Upon taking over Mr. Riel's responsibilities, Ms. Gorman did not initially make significant efforts to address the backlog of data in the staging area. Indeed, she was not informed of the existence of this litigation until five months later, in January 2005. In October 2004, Ms. Gorman gave the project somewhat greater priority, although even then it did not move as expeditiously as possible. Morgan Stanley did not consider using an outside contractor to expedite the process.

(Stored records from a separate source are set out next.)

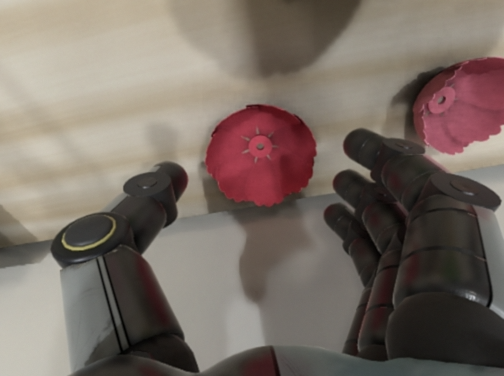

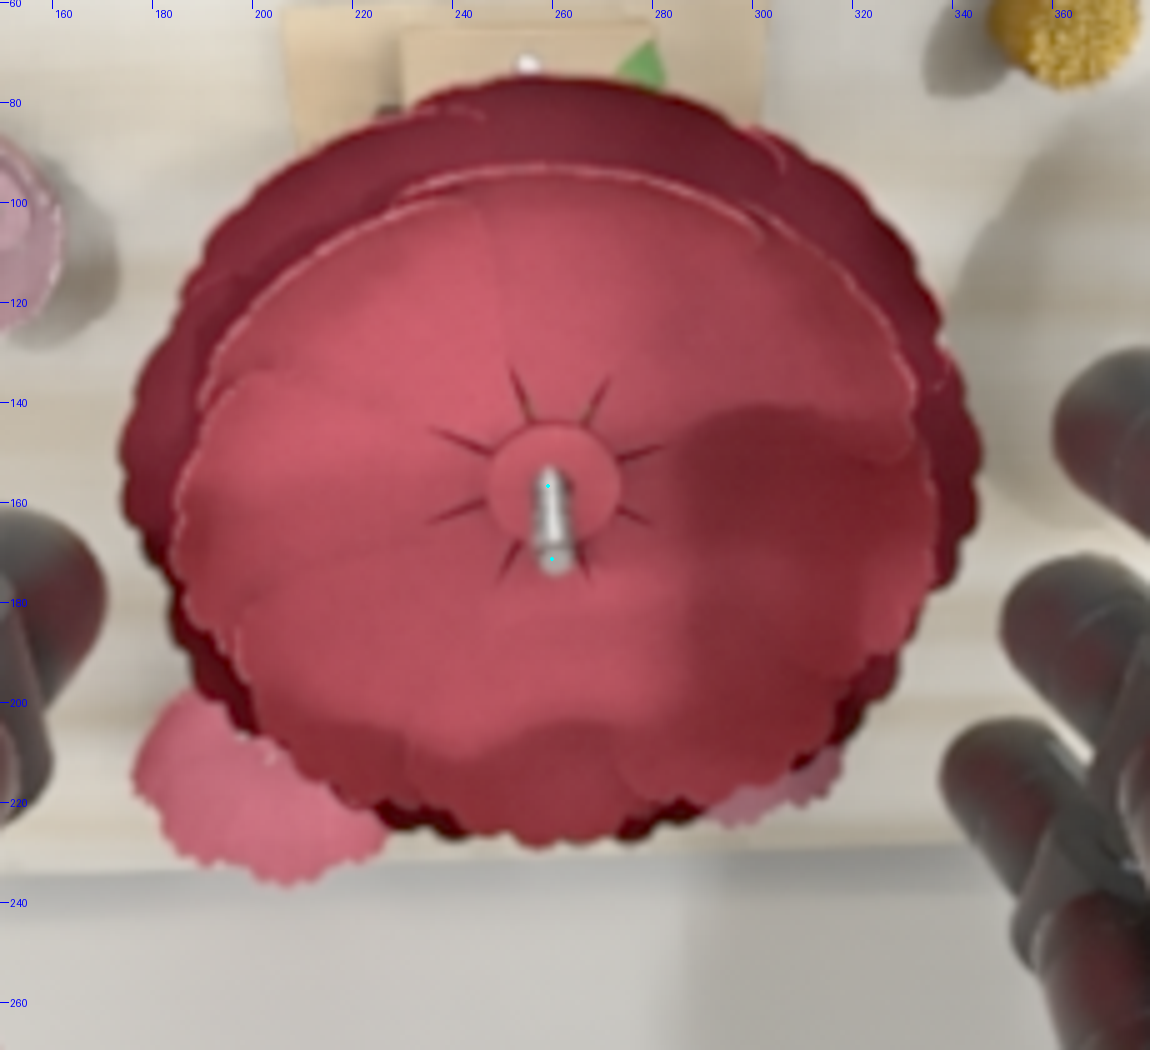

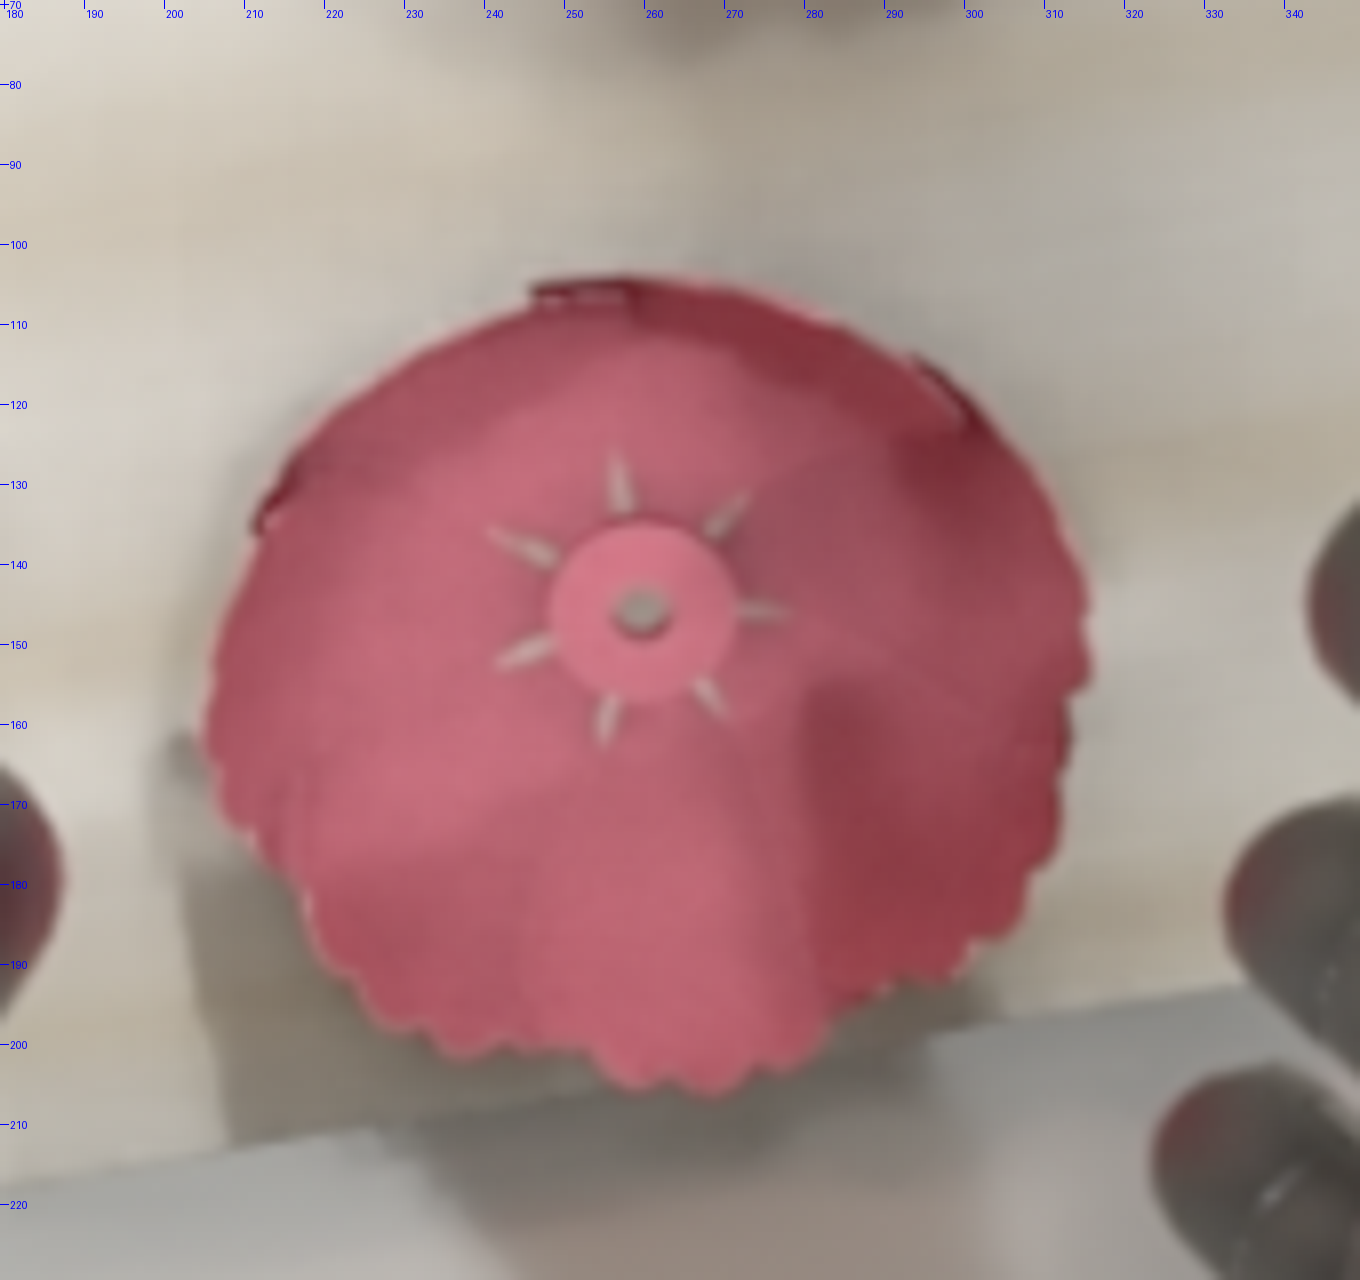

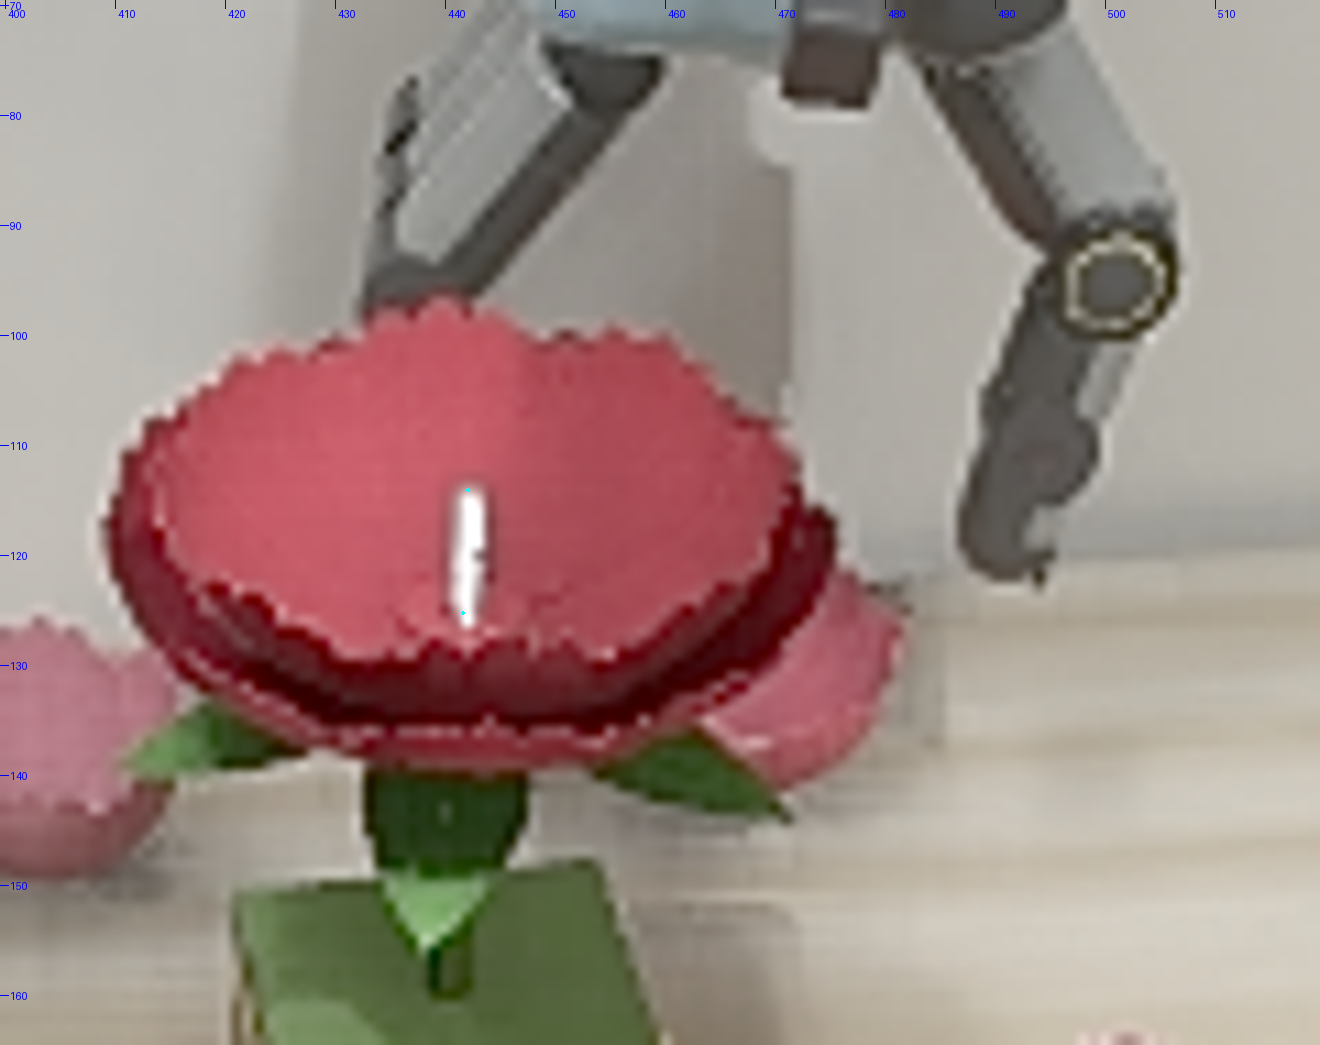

Morgan Stanley found another 169 DLT tapes in January, 2005, that had been misplaced by its New Jersey storage vendor. Morgan Stanley discovered more than 200 additional backup tapes openly stored in locations known to be used for tape storage on February 11 and 12, 2005. On February 11, 2005 Morgan Stanley discovered that a flaw in the software it had written had prevented Morgan Stanley from locating all e-mail attachments about the Sunbeam transaction. Morgan Stanley discovered on February 13, 2005, that the date-range searches for e-mail users who had a Lotus Notes platform were flawed, so that additional e-mail messages that appeared to fall within the scope of the April 16, 2004 Order had not been given to CPH. Further, it appears that the problem infected Morgan Stanley's original searches in May of 2004. The bulk of the employees using the Lotus Notes platform in the relevant time period came from the Investment Banking Division, the division responsible for the transaction under review here. On February 16, 2005, Morgan Stanley withdrew its certificate of compliance with the April 16, 2004 Order. On February 19, 2005 Morgan Stanley notified CPH that it had found boxes of additional tapes that have not been uploaded into its archive or searched for responsive e-mails. Morgan Stanley did not tell CPH it had found any tapes that it had not searched until November 17, 2004. Even then, it did not tell CPH how many tapes were found, when they were found, or when they would be searched. MS & Co. did not provide all of this information to CPH until February of 2005. The searches had not yet been completed when this trial was begun, when they were terminated without completion.
Footnotes
MS & Co.'s bad acts and pocket book may not be used to gain the continuance it has sought from the beginning. Further, the Court has no confidence that, even if a continuance were granted, MS & Co. would fully comply with discovery in this case.
The undersigned notes that the sanctions imposed are not enumerated in Rule 1.380(b)(2), and is aware of the concern expressed in the 2000 Handbook on Discovery Practice, Joint Committee of the Trial Lawyers Section of the Florida Bar and Conferences of Circuit and County Court Judges (“(f)or the trial court to be on solid footing, it is wise to stay within the enumerated orders” [Handbook at p. 4] ). However, MS & Co.'s violations involve both the violation of a discovery order and the intentional spoiliation of evidence. The sanction imposed is less severe than that provided in Rule 1.380(b)(2)(B), under which the Court could preclude MS & Co. from presenting evidence of its lack of knowledge of or collusion with the Sunbeam fraud, which the Court finds is the least severe enumerated sanction appropriate to place the parties on a level playing field.